A Remarkable Store of Knowledge
Early in my real estate career, a group of us would play a game with one of our Managing Directors by showing him photos of office buildings or hotels. Big city or small/mid-market – Indianapolis or Kansas City, for example – he often knew the property: current owner, original developer, size, and even major tenants and lender. He was the real estate version of an art history professor. And like any great professor, he didn’t just learn the facts. He sought deep understanding. It wasn’t about getting a degree. It was about being the consummate real estate professional. It was about readiness to create value when the opportunity arose.
Do You Have Your Own Story Like This One?

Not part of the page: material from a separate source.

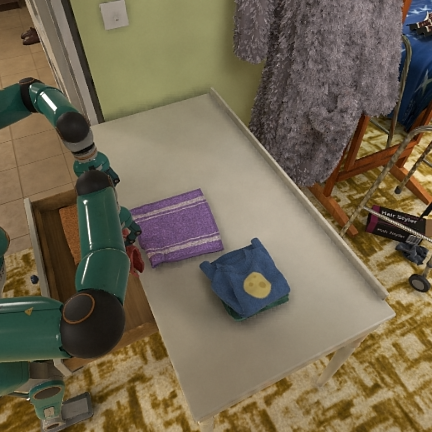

We were at an impasse. The property was cash-flowing, but the borrower knew he could cost us time and money by simply resisting. We didn’t want the property—we just wanted a performing loan and were willing to reduce the balance to get there. Still, he stalled, objecting vaguely to the new terms but refusing to specify why.
That same boss—the one who knew every building—took a different approach. He read the loan agreement aloud, line by line. “Any objection to this sentence?” he asked. Silence. Then the next sentence. And the next. It became clear: the leverage had shifted. Now the borrower was losing time and money. And we were doing it in a way that would hold up in court.

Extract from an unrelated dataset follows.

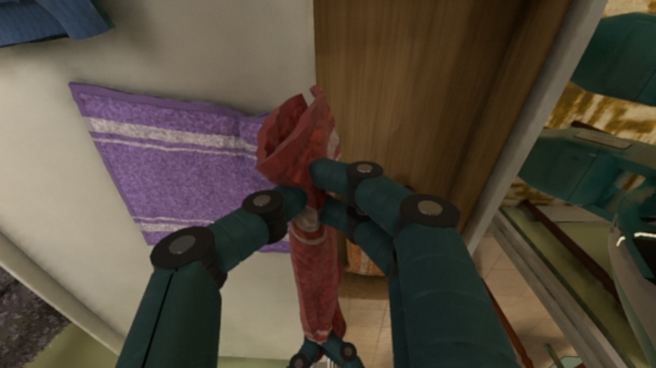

The point isn’t the tactic—it’s that he likely learned it from someone else, years earlier. He had the insight and wisdom to apply it in a new context.

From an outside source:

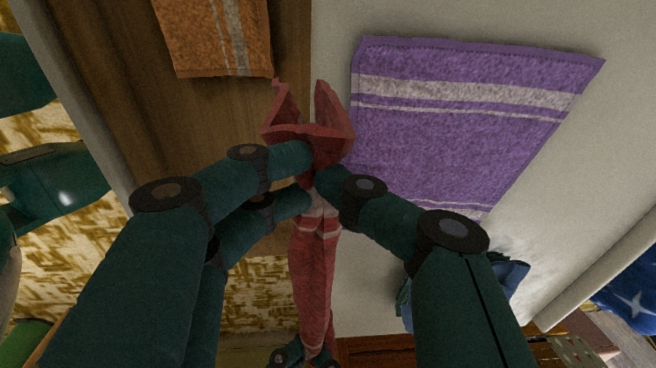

When Knowledge Leads Us Astray
But experience can also mislead. I’ve passed on deals and missed great opportunities — thinking a cap rate was too low, or a hotel rehab too costly. I let past observations blind me to present potential. My knowledge of history obscured the reality of the present. I was weighed down by my own learning and lacked a vision beyond what I already knew. To truly succeed – to be more than simply a caretaker of the status quo – leaders must stay rooted in the industry while open to what others don’t yet see.